What concerns our present subject is simply that changes of pecuniary situation have always a strong tendency to throw people amongst other associates; and as these changes are continually occurring, the result is that families very rarely preserve the same acquaintances for more than a single generation. And now comes the momentous issue. The influence of our associates is so difficult to resist, in fact so completely irresistible in the long run, that people belong far less to the class they are descended from than to the class in which they live. The younger son of some perfectly aristocratic family marries rather imprudently and is impoverished by family expenses. His son marries imprudently again and goes into another class. The children of that second marriage will probably not have a trace of the peculiarly aristocratic civilization. They will have neither the manners, nor the ideas, nor the unexpressed instincts of the real aristocracy from which they sprang. In place of them they will have the ideas of the lower middle class, and be in habits and manners just as completely of that class as if their forefathers had always belonged to it.

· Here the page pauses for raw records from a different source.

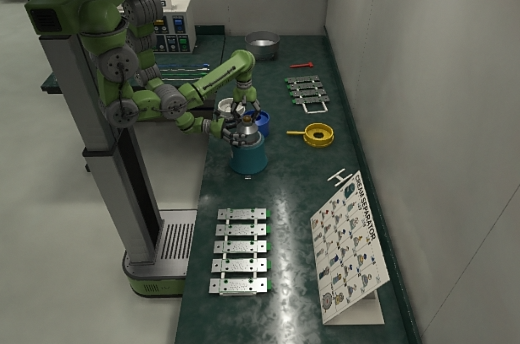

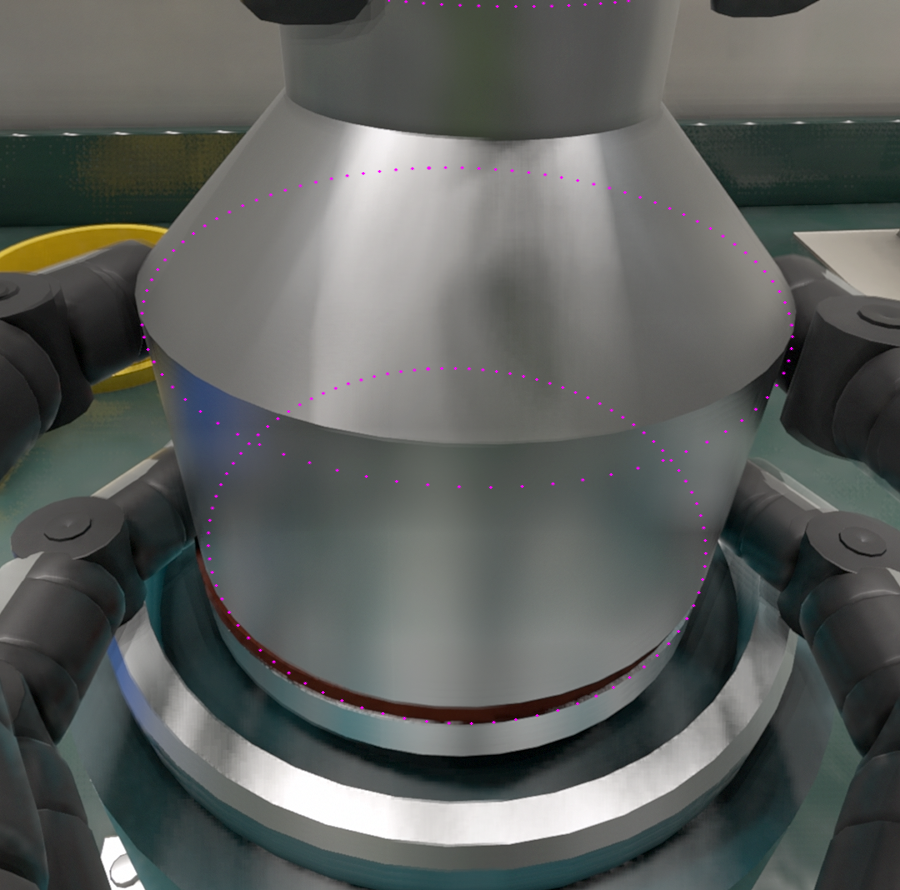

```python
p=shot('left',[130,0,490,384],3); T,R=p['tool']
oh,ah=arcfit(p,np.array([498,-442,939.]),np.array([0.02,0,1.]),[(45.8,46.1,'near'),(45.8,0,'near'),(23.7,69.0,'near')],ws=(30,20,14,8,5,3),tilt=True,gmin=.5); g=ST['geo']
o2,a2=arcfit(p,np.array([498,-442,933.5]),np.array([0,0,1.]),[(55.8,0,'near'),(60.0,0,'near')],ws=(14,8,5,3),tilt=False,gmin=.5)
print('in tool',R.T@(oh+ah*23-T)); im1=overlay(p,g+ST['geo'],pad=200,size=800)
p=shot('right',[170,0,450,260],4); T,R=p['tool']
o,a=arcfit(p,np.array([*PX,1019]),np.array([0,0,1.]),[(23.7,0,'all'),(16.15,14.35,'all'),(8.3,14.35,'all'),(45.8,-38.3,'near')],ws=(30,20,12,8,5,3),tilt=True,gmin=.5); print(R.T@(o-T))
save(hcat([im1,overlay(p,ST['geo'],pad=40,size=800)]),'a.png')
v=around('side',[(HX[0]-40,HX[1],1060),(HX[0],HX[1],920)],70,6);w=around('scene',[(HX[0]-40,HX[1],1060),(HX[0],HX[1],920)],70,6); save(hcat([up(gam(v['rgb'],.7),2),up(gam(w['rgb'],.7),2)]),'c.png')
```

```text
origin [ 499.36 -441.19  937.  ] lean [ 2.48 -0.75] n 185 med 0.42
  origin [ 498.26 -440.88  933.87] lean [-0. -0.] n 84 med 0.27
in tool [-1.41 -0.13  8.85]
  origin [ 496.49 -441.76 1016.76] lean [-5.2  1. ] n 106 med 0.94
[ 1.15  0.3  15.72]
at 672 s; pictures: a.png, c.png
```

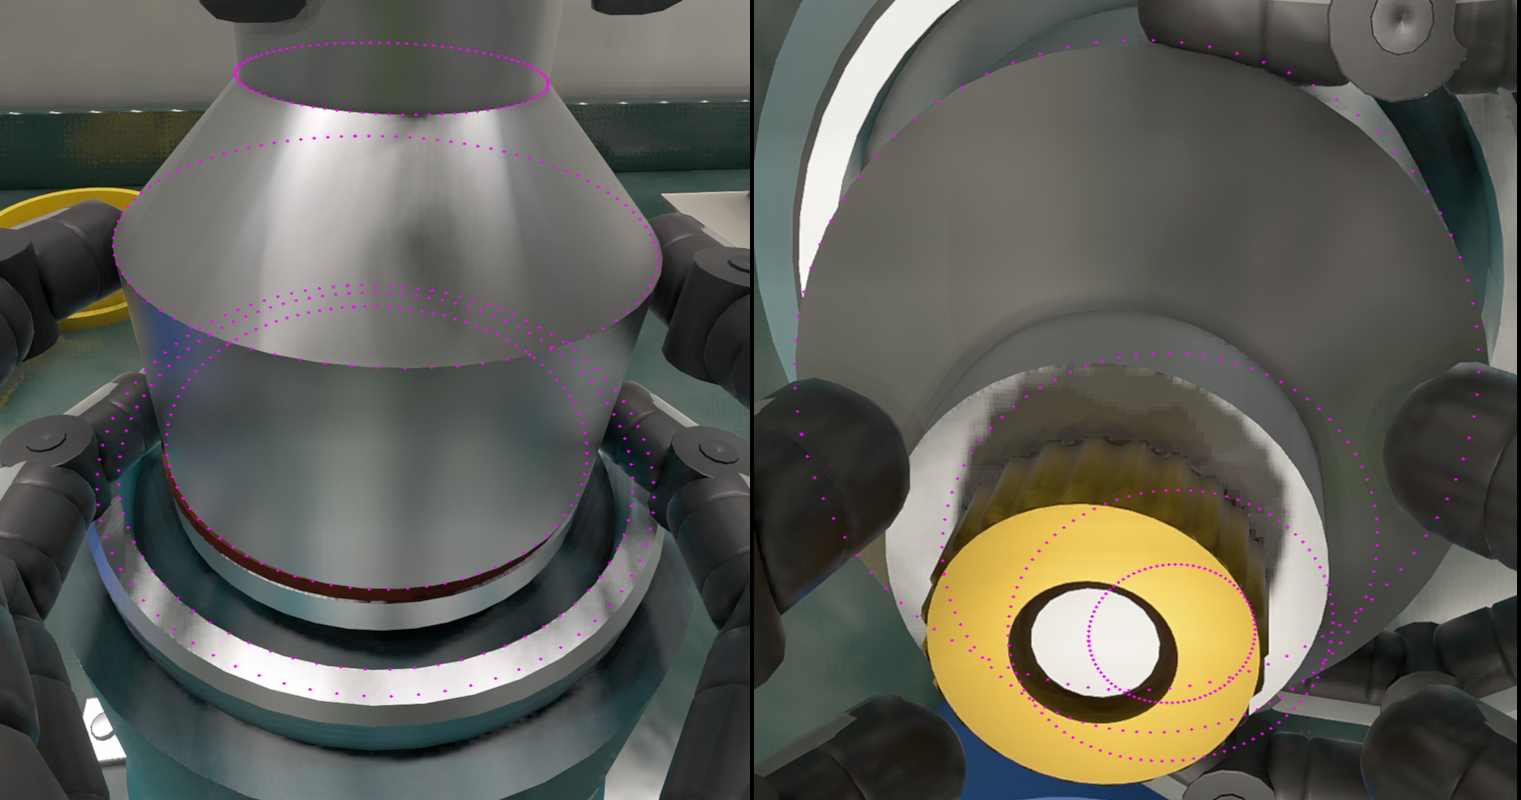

I have in view two instances of this which are especially interesting to me because they exemplify it in opposite ways. In one of these cases the man was virtuous and religious, but though his ancestry was aristocratic his virtues and his religion were exactly those of the English middle class. He was a good Bible-reading, Sabbath-observing, theatre-avoiding Evangelical, inclined to think that dancing was rather sinful, and in all those subtle points of difference that distinguish the middle-class Englishman from the aristocratic Englishman he followed the middle class, not seeming to have any unconscious reminiscence in his blood of an ancestry with a freer and lordlier life. He cared neither for the sports, nor the studies, nor the social intercourse of the aristocracy. His time was divided, as that of the typical good middle-class Englishman generally is, between business and religion, except when he read his newspaper. By a combination of industry and good-fortune he recovered wealth, and might have rejoined the aristocracy to which he belonged by right of descent; but middle-class habits were too strong, and he remained contentedly to the close of life both in that class and of it.

The other example I am thinking of is that of a man still better descended, who followed a profession which, though it offers a good field for energy and talent, is seldom pursued by gentlemen. He acquired the habits and ideas of an intelligent but dissipated working-man, his vices were exactly those of such a man, and so was his particular kind of religious scepticism. I need not go further into detail. Suppose the character of a very clever but vicious and irreligious workman, such as may be found in great numbers in the large English towns, and you have the accurate portrait of this particular déclassé.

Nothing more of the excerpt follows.